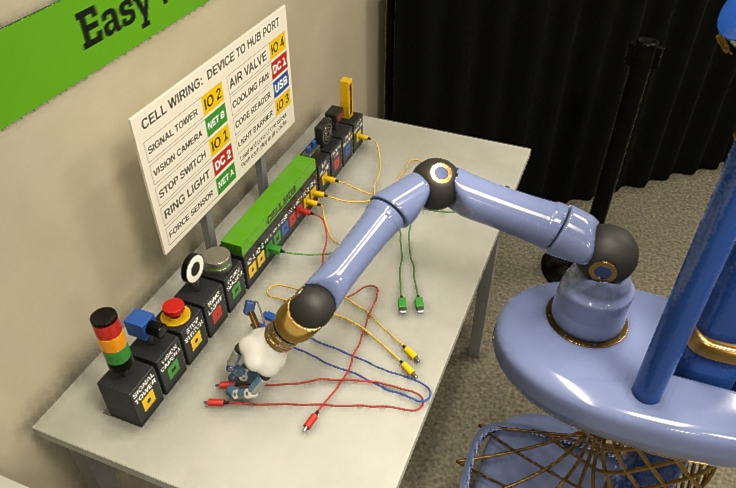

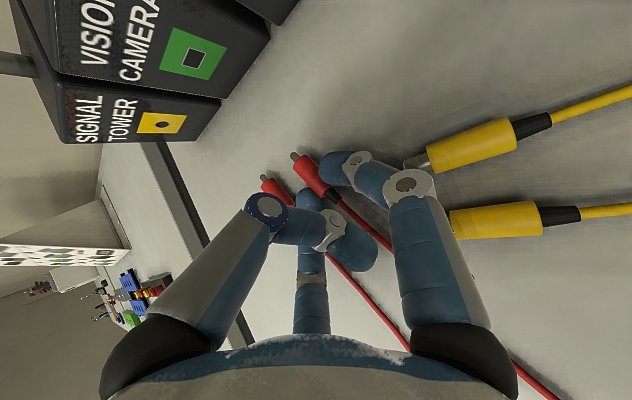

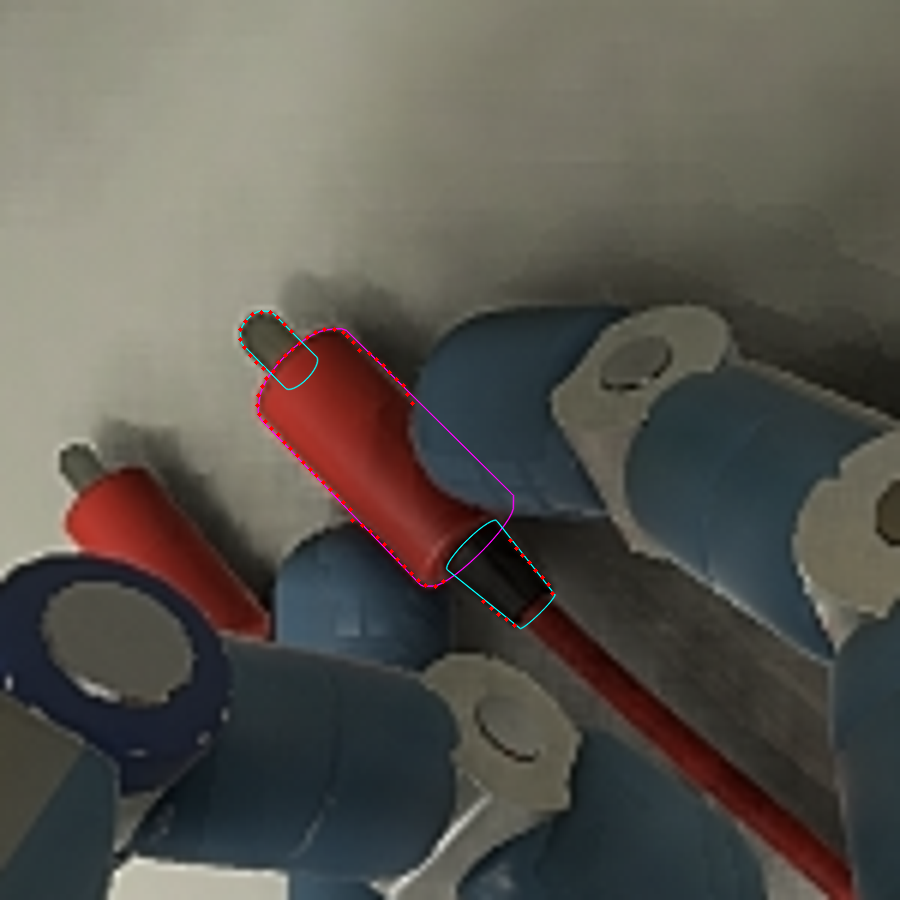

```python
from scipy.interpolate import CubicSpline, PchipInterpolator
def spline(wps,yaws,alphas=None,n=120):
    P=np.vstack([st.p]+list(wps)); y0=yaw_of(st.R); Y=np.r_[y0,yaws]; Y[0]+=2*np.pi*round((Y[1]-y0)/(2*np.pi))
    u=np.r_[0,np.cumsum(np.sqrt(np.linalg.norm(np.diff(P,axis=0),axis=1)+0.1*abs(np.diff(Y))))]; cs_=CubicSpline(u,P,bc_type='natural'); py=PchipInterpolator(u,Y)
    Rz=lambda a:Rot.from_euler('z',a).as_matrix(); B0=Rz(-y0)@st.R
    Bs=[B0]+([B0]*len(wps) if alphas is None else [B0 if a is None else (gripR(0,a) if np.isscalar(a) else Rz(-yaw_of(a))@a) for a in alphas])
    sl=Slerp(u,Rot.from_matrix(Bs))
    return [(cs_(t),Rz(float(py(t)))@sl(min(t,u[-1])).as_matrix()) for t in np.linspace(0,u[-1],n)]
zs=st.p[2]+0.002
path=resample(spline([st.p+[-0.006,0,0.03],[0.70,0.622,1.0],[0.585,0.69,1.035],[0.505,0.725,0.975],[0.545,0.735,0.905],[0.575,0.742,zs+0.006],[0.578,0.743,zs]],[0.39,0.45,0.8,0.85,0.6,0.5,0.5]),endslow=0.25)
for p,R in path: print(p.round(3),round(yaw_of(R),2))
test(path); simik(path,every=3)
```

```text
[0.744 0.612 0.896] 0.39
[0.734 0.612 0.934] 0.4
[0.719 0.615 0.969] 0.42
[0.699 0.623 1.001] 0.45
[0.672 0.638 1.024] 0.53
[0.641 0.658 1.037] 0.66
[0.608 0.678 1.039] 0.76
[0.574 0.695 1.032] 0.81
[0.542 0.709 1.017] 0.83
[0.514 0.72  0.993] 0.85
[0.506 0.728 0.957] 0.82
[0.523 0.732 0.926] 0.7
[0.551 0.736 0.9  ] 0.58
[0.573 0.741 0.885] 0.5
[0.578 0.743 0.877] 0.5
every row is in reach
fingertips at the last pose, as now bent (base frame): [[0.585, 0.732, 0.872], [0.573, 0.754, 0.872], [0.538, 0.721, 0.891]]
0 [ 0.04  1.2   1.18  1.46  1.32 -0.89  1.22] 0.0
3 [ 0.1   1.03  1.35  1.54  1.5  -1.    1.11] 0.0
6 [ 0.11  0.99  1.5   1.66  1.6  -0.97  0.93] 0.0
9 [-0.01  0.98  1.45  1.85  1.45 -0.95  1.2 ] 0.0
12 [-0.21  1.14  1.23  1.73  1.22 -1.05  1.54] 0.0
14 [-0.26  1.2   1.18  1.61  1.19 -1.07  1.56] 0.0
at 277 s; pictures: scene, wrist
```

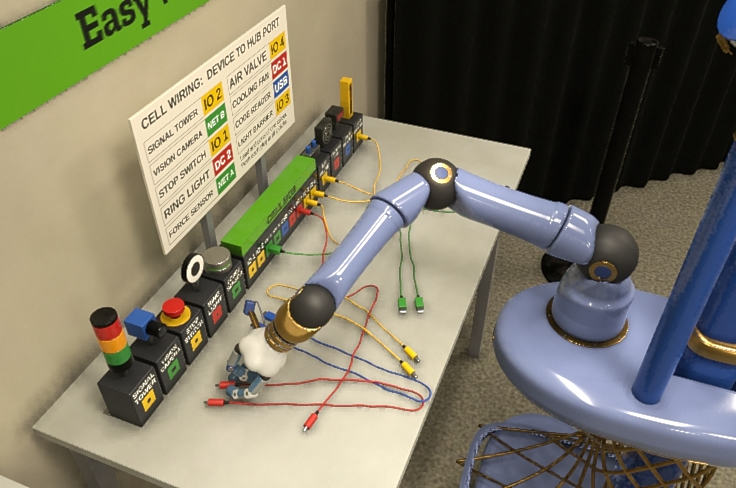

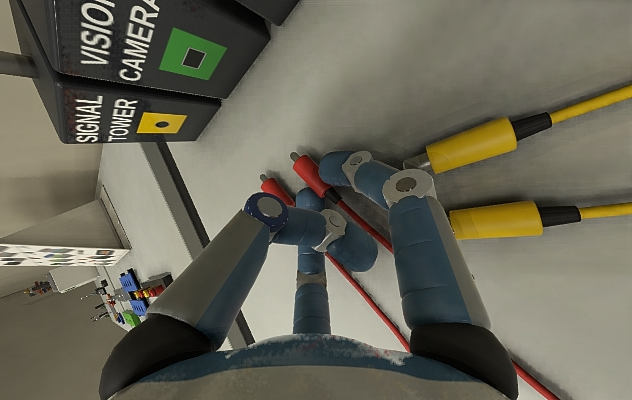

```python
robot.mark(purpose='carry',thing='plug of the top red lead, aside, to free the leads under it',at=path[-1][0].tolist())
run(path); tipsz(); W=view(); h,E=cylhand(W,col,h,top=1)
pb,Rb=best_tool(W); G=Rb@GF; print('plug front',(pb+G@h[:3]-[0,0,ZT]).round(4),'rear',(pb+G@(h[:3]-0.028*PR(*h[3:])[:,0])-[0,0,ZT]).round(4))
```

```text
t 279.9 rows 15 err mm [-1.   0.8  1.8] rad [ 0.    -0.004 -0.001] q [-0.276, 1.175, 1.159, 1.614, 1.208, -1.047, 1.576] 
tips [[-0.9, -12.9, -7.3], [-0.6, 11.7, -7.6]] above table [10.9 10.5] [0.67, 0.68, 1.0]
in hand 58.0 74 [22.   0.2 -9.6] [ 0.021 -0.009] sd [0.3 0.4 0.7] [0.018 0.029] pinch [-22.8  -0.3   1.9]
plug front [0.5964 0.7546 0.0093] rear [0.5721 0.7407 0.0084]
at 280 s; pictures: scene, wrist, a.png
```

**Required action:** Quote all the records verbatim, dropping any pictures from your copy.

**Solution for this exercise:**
```python
from scipy.interpolate import CubicSpline, PchipInterpolator
def spline(wps,yaws,alphas=None,n=120):
    P=np.vstack([st.p]+list(wps)); y0=yaw_of(st.R); Y=np.r_[y0,yaws]; Y[0]+=2*np.pi*round((Y[1]-y0)/(2*np.pi))
    u=np.r_[0,np.cumsum(np.sqrt(np.linalg.norm(np.diff(P,axis=0),axis=1)+0.1*abs(np.diff(Y))))]; cs_=CubicSpline(u,P,bc_type='natural'); py=PchipInterpolator(u,Y)
    Rz=lambda a:Rot.from_euler('z',a).as_matrix(); B0=Rz(-y0)@st.R
    Bs=[B0]+([B0]*len(wps) if alphas is None else [B0 if a is None else (gripR(0,a) if np.isscalar(a) else Rz(-yaw_of(a))@a) for a in alphas])
    sl=Slerp(u,Rot.from_matrix(Bs))
    return [(cs_(t),Rz(float(py(t)))@sl(min(t,u[-1])).as_matrix()) for t in np.linspace(0,u[-1],n)]
zs=st.p[2]+0.002
path=resample(spline([st.p+[-0.006,0,0.03],[0.70,0.622,1.0],[0.585,0.69,1.035],[0.505,0.725,0.975],[0.545,0.735,0.905],[0.575,0.742,zs+0.006],[0.578,0.743,zs]],[0.39,0.45,0.8,0.85,0.6,0.5,0.5]),endslow=0.25)
for p,R in path: print(p.round(3),round(yaw_of(R),2))
test(path); simik(path,every=3)
```

```text
[0.744 0.612 0.896] 0.39
[0.734 0.612 0.934] 0.4
[0.719 0.615 0.969] 0.42
[0.699 0.623 1.001] 0.45
[0.672 0.638 1.024] 0.53
[0.641 0.658 1.037] 0.66
[0.608 0.678 1.039] 0.76
[0.574 0.695 1.032] 0.81
[0.542 0.709 1.017] 0.83
[0.514 0.72  0.993] 0.85
[0.506 0.728 0.957] 0.82
[0.523 0.732 0.926] 0.7
[0.551 0.736 0.9  ] 0.58
[0.573 0.741 0.885] 0.5
[0.578 0.743 0.877] 0.5
every row is in reach
fingertips at the last pose, as now bent (base frame): [[0.585, 0.732, 0.872], [0.573, 0.754, 0.872], [0.538, 0.721, 0.891]]
0 [ 0.04  1.2   1.18  1.46  1.32 -0.89  1.22] 0.0
3 [ 0.1   1.03  1.35  1.54  1.5  -1.    1.11] 0.0
6 [ 0.11  0.99  1.5   1.66  1.6  -0.97  0.93] 0.0
9 [-0.01  0.98  1.45  1.85  1.45 -0.95  1.2 ] 0.0
12 [-0.21  1.14  1.23  1.73  1.22 -1.05  1.54] 0.0
14 [-0.26  1.2   1.18  1.61  1.19 -1.07  1.56] 0.0
at 277 s; pictures: scene, wrist
```



```python
robot.mark(purpose='carry',thing='plug of the top red lead, aside, to free the leads under it',at=path[-1][0].tolist())
run(path); tipsz(); W=view(); h,E=cylhand(W,col,h,top=1)
pb,Rb=best_tool(W); G=Rb@GF; print('plug front',(pb+G@h[:3]-[0,0,ZT]).round(4),'rear',(pb+G@(h[:3]-0.028*PR(*h[3:])[:,0])-[0,0,ZT]).round(4))
```

```text
t 279.9 rows 15 err mm [-1.   0.8  1.8] rad [ 0.    -0.004 -0.001] q [-0.276, 1.175, 1.159, 1.614, 1.208, -1.047, 1.576] 
tips [[-0.9, -12.9, -7.3], [-0.6, 11.7, -7.6]] above table [10.9 10.5] [0.67, 0.68, 1.0]
in hand 58.0 74 [22.   0.2 -9.6] [ 0.021 -0.009] sd [0.3 0.4 0.7] [0.018 0.029] pinch [-22.8  -0.3   1.9]
plug front [0.5964 0.7546 0.0093] rear [0.5721 0.7407 0.0084]
at 280 s; pictures: scene, wrist, a.png
```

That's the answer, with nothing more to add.